After a couple of years of travel starvation, we are hungrier than ever for globetrotting reading. Even though we’re starting to explore in real life once more, packing up for beach breaks and city weekends, that hunger is difficult to satisfy.
The reality is that, for most of us, there are only so many calendar days in the year for real-life travelling – especially if you’re on a 28-day holiday allowance.
And so, we’ve brought you the list of our current favourite travel reads to inspire your next adventure and satiate your burning wanderlust.

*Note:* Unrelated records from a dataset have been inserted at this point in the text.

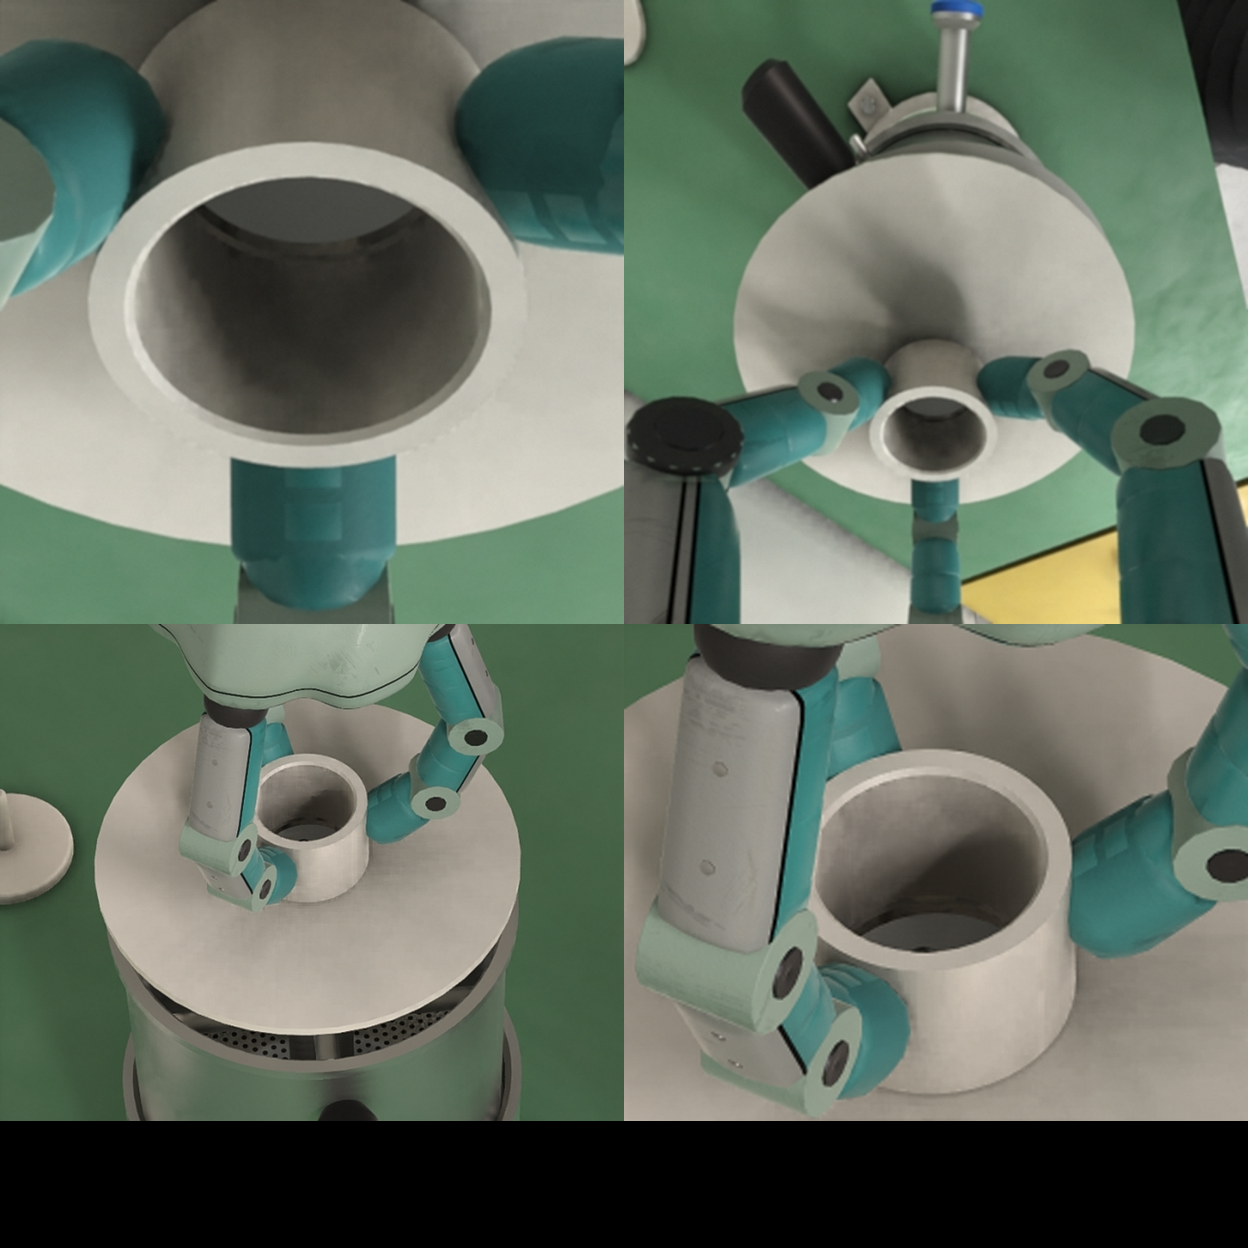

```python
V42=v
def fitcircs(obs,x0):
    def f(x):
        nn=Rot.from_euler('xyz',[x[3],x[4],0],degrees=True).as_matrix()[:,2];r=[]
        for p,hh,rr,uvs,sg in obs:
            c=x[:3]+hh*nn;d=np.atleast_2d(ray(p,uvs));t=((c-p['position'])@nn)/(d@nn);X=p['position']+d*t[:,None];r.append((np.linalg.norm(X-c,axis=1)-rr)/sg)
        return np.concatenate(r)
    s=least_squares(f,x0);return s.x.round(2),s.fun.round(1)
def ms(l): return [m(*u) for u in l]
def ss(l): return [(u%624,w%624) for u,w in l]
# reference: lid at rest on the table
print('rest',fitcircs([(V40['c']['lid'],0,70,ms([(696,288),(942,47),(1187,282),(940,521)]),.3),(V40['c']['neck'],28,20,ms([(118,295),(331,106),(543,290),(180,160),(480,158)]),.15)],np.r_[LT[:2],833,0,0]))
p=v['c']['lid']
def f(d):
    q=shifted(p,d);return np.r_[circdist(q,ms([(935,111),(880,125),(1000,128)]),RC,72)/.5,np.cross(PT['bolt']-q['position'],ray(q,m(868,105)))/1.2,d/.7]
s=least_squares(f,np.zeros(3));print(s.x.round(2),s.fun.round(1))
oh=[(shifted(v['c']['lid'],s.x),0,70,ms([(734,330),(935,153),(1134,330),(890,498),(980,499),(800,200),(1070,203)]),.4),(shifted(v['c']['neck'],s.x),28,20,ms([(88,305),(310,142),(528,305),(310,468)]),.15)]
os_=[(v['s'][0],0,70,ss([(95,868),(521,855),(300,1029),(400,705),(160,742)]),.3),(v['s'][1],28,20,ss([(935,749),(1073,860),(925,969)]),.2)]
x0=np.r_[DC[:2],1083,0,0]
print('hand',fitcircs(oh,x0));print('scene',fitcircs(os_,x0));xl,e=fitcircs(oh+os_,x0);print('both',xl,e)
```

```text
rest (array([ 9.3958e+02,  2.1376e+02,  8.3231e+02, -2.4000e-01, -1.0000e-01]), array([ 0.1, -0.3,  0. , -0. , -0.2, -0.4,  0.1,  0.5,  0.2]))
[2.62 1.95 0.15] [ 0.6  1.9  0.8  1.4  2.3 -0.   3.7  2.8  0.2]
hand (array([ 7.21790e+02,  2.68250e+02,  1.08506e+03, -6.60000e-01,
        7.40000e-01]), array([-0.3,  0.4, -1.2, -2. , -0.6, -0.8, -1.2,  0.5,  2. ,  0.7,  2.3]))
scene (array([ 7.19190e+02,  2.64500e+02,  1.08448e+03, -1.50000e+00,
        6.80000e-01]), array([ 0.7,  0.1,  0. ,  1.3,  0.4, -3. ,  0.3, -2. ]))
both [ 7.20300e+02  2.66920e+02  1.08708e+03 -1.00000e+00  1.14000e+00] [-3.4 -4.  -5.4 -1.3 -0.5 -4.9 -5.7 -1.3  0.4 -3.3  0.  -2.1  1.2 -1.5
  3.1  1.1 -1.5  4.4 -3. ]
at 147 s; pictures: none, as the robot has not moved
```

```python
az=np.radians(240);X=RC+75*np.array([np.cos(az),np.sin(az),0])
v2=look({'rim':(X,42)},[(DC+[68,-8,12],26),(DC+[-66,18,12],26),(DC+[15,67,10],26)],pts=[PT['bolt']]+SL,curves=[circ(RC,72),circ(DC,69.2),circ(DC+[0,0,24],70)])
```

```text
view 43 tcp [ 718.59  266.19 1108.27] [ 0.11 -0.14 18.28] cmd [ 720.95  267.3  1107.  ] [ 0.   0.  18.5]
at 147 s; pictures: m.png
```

Some are snapshots of a single place, presented in first-person by an enthusiastic author. Others are compendiums of individual essays, perfect if you need more general inspiration. Some employ the idea of travel a bit more broadly, speaking about ways of movement – the journey itself – rather than the destination.
Read more:
What our best travel books are not, are guidebooks. While there are many stellar examples of guidebooks around, when choosing our favourite travel books we were looking primarily for inspirational reads, not how-to information. Our best travel books are also not novels. While many fictitious reads are full of colour and insights, we don’t quite consider them “travel books”, as such.
Finally, we looked for a mix of reads that would appeal to different travellers. Not every book on this list will be for you, of course, but that’s OK. Not every destination will be either. That’s part of the joy of discovery.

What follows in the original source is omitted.